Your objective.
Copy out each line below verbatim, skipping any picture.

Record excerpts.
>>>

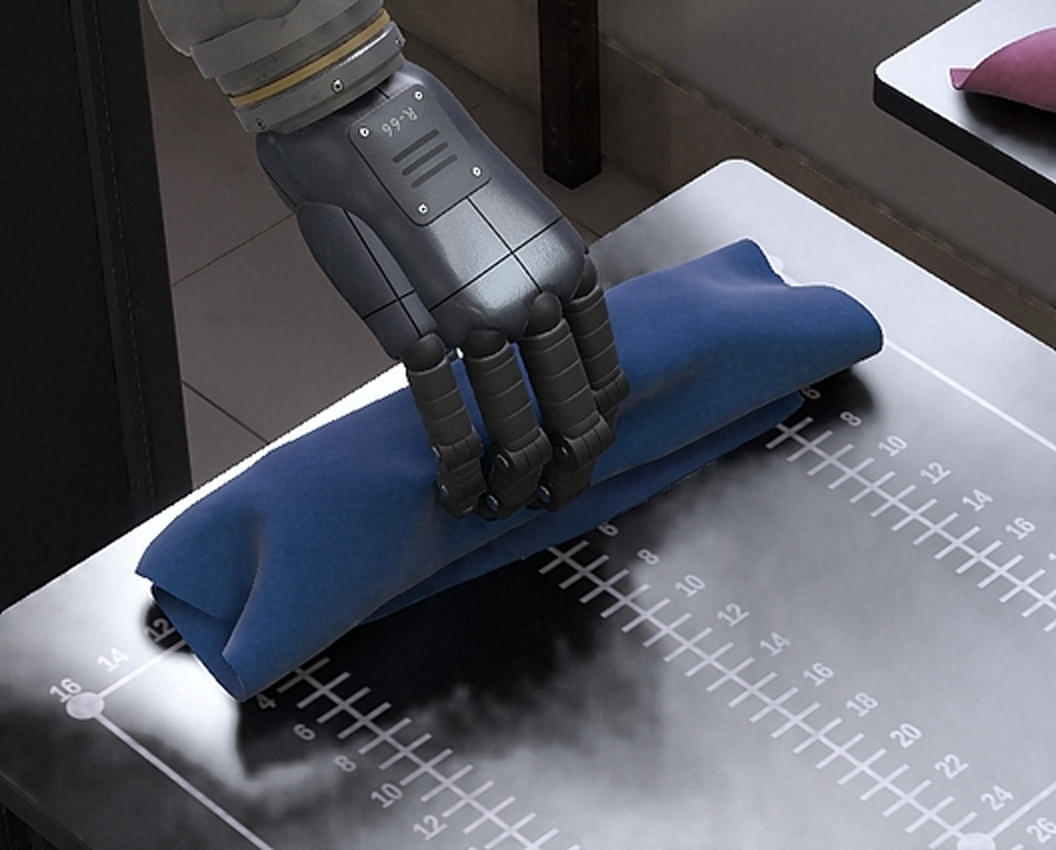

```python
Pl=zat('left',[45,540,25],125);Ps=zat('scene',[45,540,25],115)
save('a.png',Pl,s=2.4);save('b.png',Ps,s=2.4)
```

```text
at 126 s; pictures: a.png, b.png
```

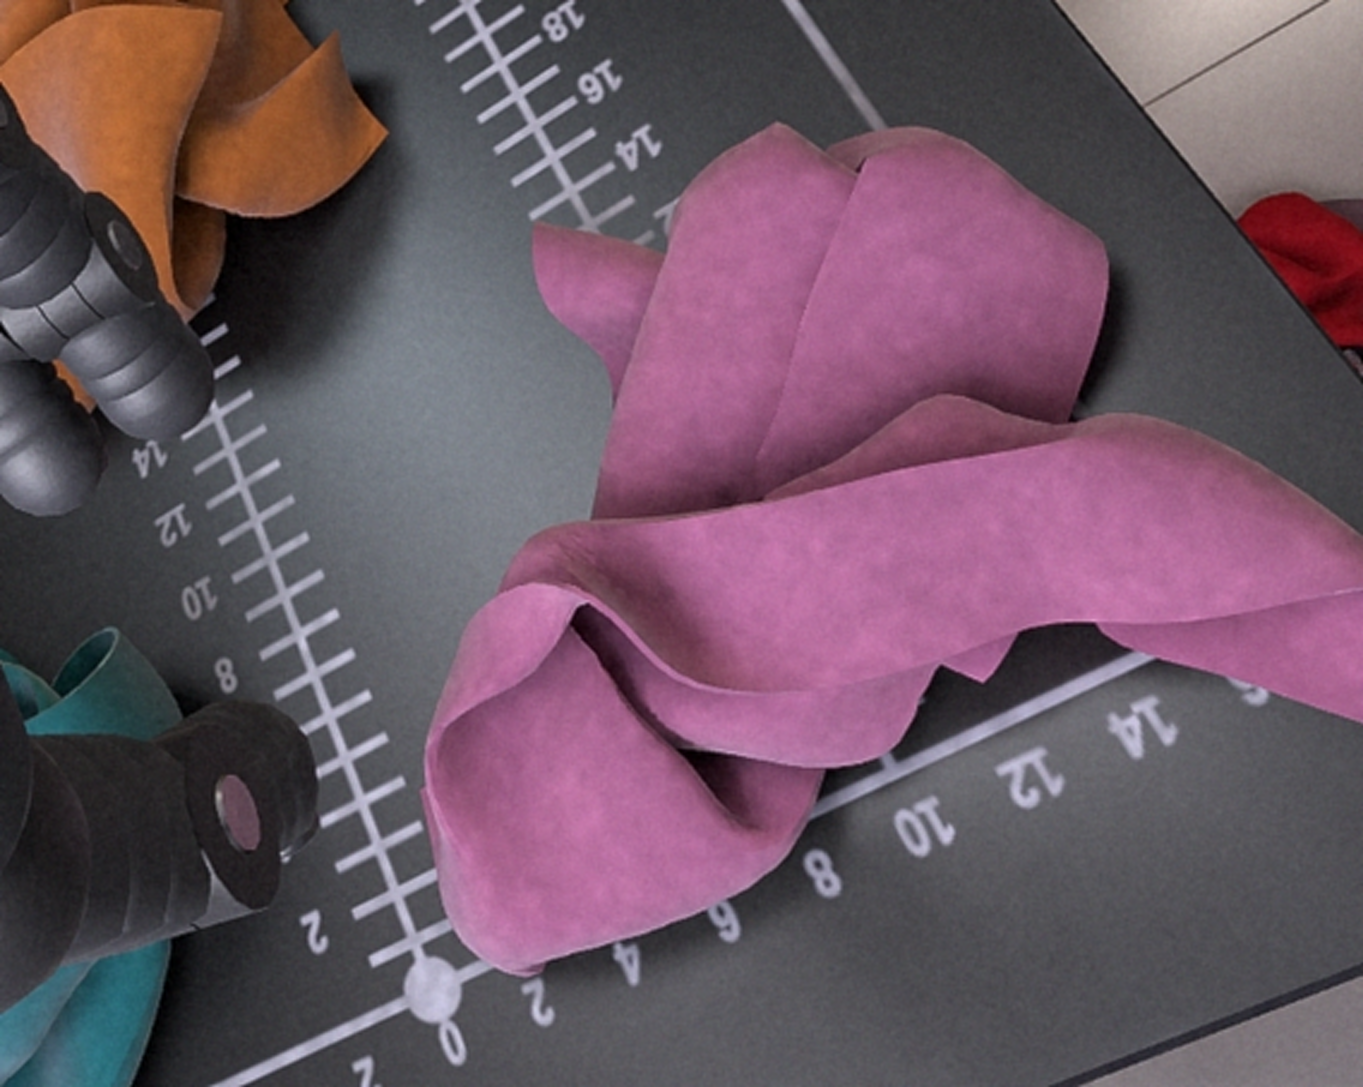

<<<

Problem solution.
```python
Pl=zat('left',[45,540,25],125);Ps=zat('scene',[45,540,25],115)
save('a.png',Pl,s=2.4);save('b.png',Ps,s=2.4)
```

```text
at 126 s; pictures: a.png, b.png
```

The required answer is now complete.